College tuition and fees, which are set by legislatively appointed boards of trustees, make up the biggest portion of other funds. In fiscal 2007, for example, those fees totaled nearly $1.4 billion, a Senate Finance Committee study found.
Tuition in recent years has been skyrocketing, though the S.C. Budget and Control Board last year tried to slow that growth by putting a moratorium on certain construction projects if tuition was raised above certain levels.
Other funds are separate from two other money pots in the state budget: general funds, which are made up mainly of personal and corporate income taxes, and most of the state sales tax; and federal funds.
The adjusted total budget for this fiscal year is $21.8 billion, including $5.08 billion in general funds and $8.6 billion in federal funds.
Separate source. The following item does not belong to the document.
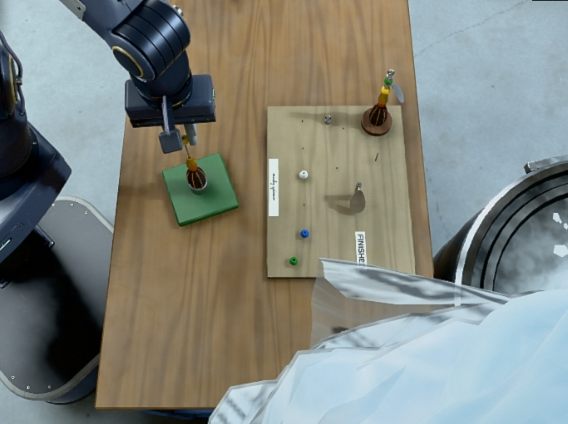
Created last year through a state budget proviso (70.27), the Joint Other Funds Oversight Committee is taking a deeper look into other funds. Besides White, the other oversight committee members include committee co-chairman Sen. Nikki Setzler, D-Lexington; Sens. David Thomas, R-Greenville; Mike Fair, R-Greenville; and Kevin Bryant, R-Anderson; and Reps. Murrell Smith, R-Sumter; Michael Pitts, R-Laurens; and Jim Battle, D-Marion.
The oversight committee has recommended approval of most of the proposed increases it has considered, starting with a $1.5 million increase in November for the S.C. Department of Public Safety for a computerized records tracking system in troopers’ cars with money funneled through the state Department of Transportation.
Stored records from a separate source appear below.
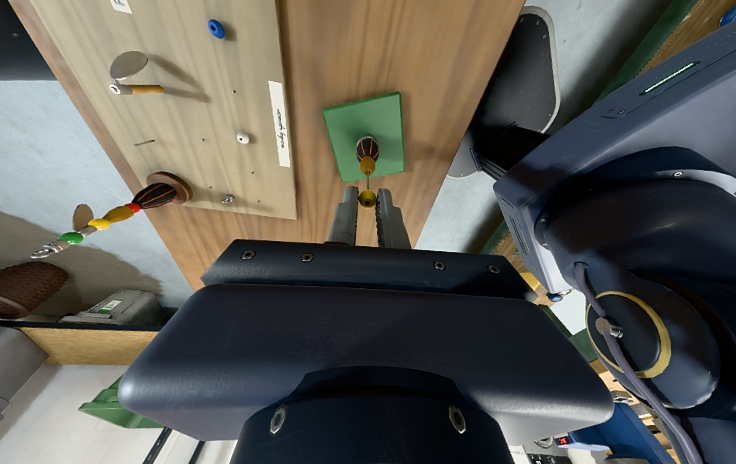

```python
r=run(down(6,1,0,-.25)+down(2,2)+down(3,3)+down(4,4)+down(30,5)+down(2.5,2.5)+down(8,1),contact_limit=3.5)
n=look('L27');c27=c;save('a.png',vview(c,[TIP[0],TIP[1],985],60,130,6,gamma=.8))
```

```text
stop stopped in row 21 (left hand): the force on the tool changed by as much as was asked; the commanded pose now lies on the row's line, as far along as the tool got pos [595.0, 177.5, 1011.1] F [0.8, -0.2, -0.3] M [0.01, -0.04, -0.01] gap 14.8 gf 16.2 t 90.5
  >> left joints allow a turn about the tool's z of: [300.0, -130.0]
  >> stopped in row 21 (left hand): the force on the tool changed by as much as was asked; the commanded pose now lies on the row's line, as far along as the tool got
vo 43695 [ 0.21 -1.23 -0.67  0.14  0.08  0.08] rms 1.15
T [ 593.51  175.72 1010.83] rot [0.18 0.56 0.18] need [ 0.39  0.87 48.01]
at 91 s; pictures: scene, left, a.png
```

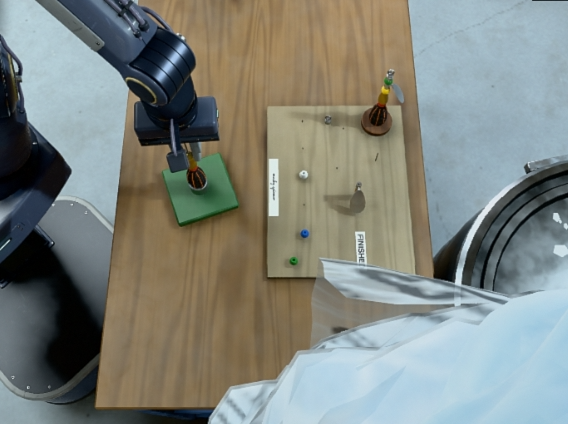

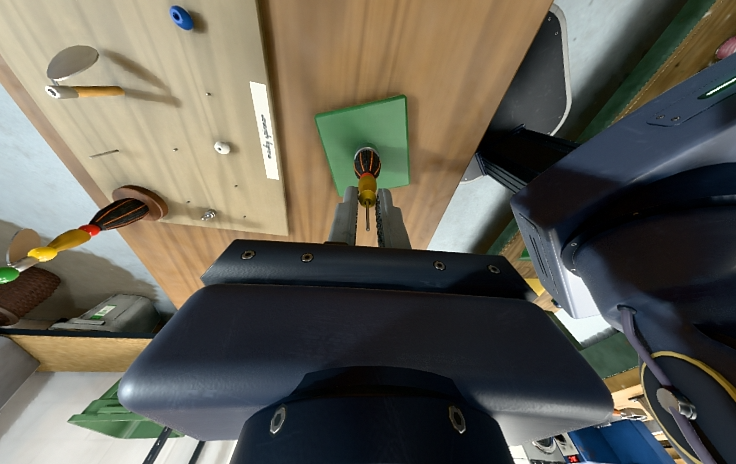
Besides the $850,000 increase approved last week for DHEC, the committee also has recommended more than $27.5 million in other fund increases requested by various other agencies. Those include, according to Office of State Budget records:
- $20.5 million to the Commission on Higher Education for endowed chair programs, which are funded in part with state lottery proceeds, at the University of South Carolina and Medical University of South Carolina;
- $2.87 million to the S.C. State Housing Finance and Development Authority for its mortgage down payment assistance program;
- $1.9 million to the S.C. Judicial Department in lease proceeds from the department’s computer automation program;
- $989,020 to the Commission on Higher Education for a statewide electronic library program for 58 public and private colleges, funded through membership dues and fees for services;
- $605,500 to the State Treasurer’s Office from investment management fees and other “special revenue funds” authorized by state budget provisos, to be used to offset general fund cuts in “critical” operations;
- $325,000 to the Department of Archives and History through the auction sale of Confederate money, the proceeds of which would be used to expand the agency’s storage capacity for rare records; and
- $317,181 to the Comptroller General’s Office, $250,000 of which is a transfer from the S.C. Budget and Control Board to reimburse the office for a portion of payroll costs related to the implementation of a computer finance system for state agencies.
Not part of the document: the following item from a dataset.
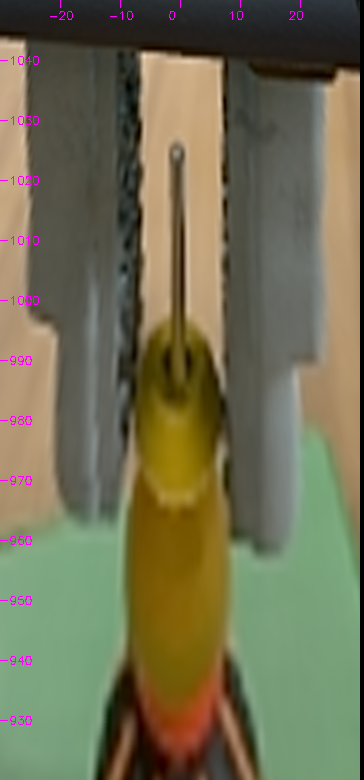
The committee at last week’s meeting narrowly approved the $317,181 request by the Comptroller General’s Office after several lawmakers raised questions about the payroll expenses for the computer finance system.Other than gutting the $5 million request by DHEC, however, the committee thus far has rejected a portion of only one other increase request – $139,500 to the State Treasurer’s Office.
And the committee apparently will not be dealing with the bulk of the projected $360 million increase in this fiscal year’s other fund budget for the state. In his written response this week to The Nerve, Boles said the committee would not consider it because “these funds have already been appropriated by the General Assembly.”